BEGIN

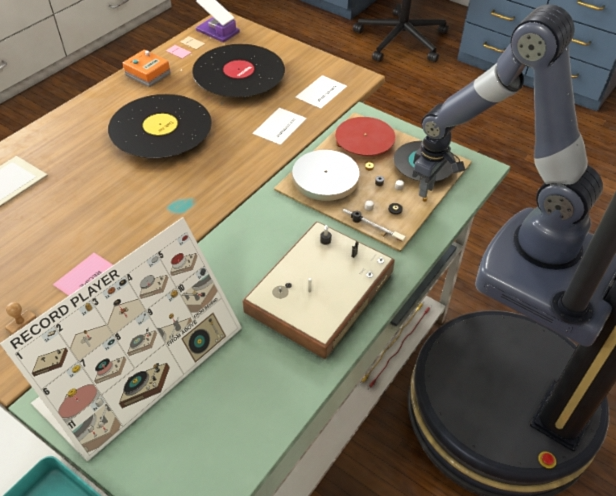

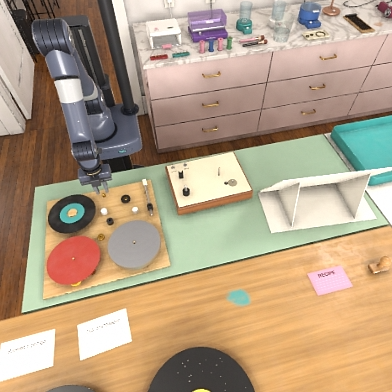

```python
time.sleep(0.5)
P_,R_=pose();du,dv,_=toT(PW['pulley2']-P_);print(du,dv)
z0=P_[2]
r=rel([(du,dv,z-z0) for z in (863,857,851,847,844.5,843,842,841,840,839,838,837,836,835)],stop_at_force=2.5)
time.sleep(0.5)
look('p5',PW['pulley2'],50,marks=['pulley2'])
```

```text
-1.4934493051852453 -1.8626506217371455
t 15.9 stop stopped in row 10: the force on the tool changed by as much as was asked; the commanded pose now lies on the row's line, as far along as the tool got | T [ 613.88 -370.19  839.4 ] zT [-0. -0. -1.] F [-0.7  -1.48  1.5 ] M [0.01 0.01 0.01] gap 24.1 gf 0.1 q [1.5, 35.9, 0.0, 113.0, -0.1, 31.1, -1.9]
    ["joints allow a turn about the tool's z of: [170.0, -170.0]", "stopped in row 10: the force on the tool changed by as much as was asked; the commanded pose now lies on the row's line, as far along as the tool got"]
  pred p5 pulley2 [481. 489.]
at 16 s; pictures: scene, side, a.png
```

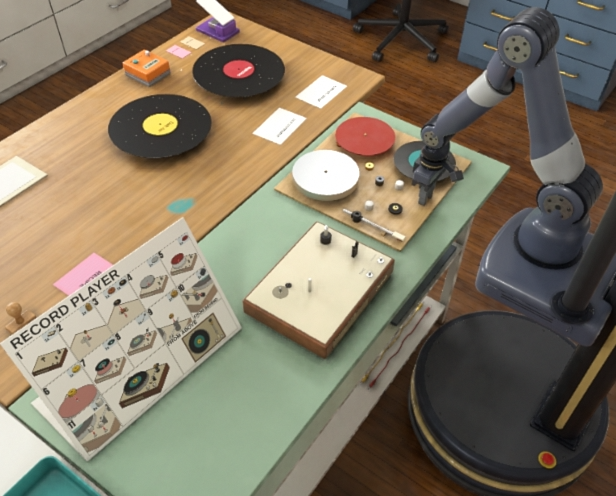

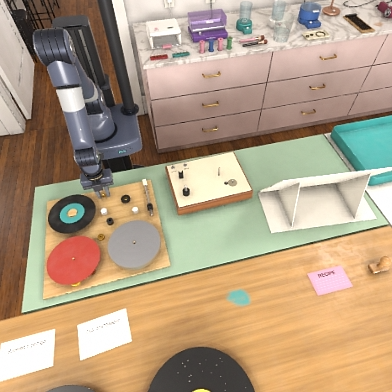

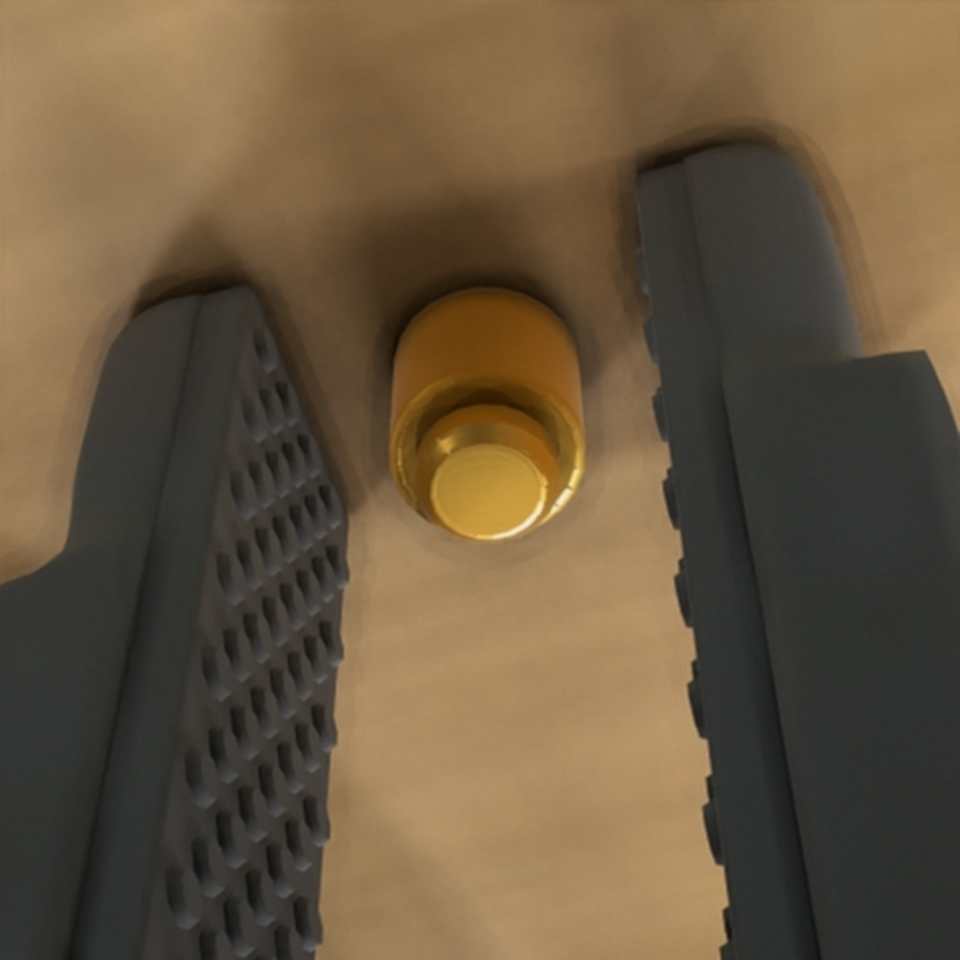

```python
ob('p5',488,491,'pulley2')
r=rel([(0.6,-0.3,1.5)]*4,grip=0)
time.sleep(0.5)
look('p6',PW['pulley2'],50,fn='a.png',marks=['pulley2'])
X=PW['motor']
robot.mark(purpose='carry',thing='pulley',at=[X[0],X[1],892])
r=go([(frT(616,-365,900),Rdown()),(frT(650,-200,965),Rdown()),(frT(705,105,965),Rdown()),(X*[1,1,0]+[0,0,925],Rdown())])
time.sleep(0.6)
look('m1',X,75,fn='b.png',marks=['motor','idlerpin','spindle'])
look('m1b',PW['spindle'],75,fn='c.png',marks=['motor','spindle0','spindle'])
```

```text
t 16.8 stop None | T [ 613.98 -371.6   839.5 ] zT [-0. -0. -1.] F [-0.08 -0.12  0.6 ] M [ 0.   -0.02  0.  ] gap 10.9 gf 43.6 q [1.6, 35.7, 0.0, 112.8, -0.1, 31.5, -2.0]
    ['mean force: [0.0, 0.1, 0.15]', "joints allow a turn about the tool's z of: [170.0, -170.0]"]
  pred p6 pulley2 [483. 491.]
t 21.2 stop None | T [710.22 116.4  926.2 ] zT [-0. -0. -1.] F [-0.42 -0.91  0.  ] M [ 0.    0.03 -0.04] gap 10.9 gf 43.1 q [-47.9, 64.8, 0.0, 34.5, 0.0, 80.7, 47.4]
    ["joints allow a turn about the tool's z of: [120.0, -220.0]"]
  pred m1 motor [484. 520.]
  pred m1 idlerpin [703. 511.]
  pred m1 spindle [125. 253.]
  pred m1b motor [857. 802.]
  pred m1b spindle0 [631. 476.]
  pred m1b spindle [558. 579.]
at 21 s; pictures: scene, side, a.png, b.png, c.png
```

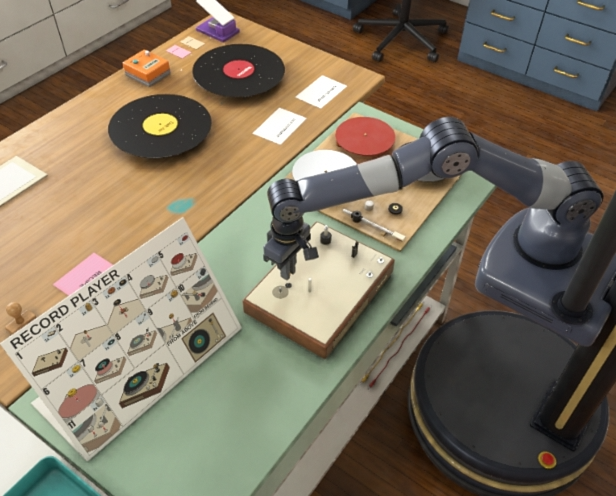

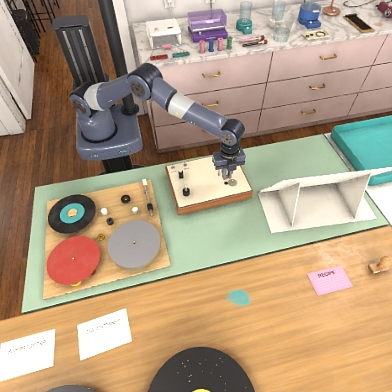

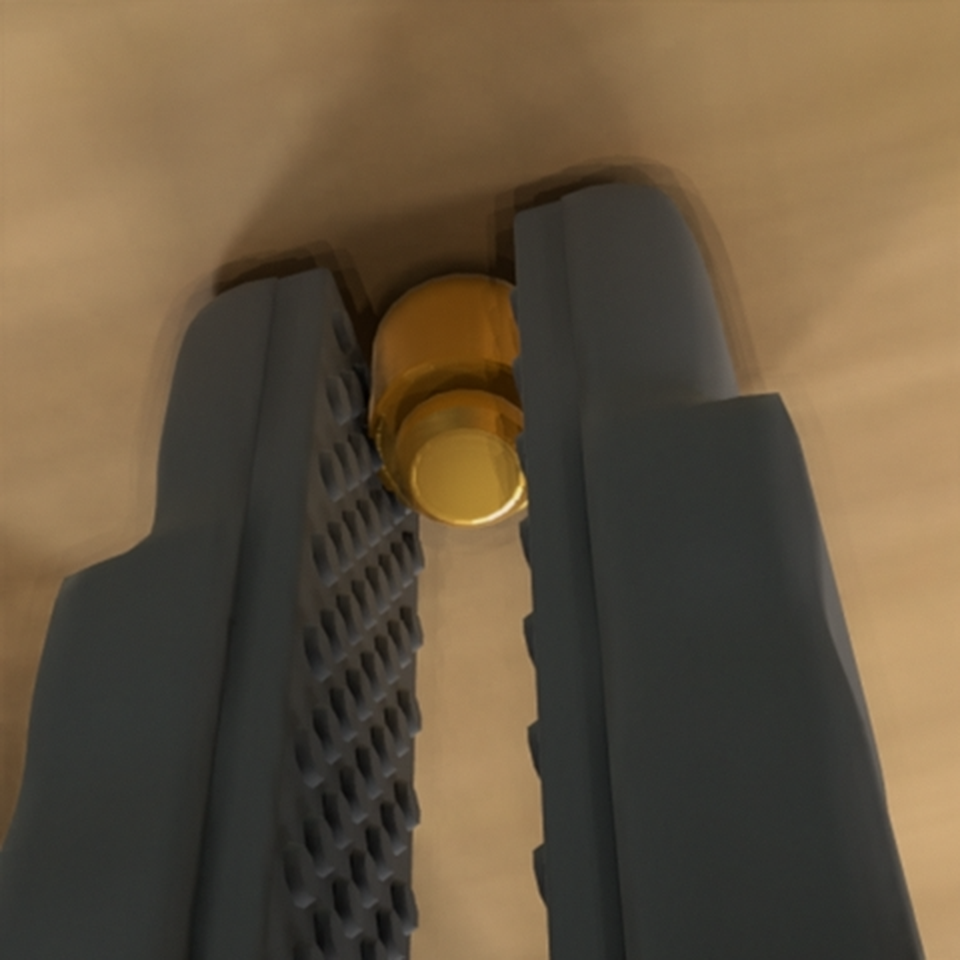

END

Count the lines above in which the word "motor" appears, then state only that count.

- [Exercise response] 5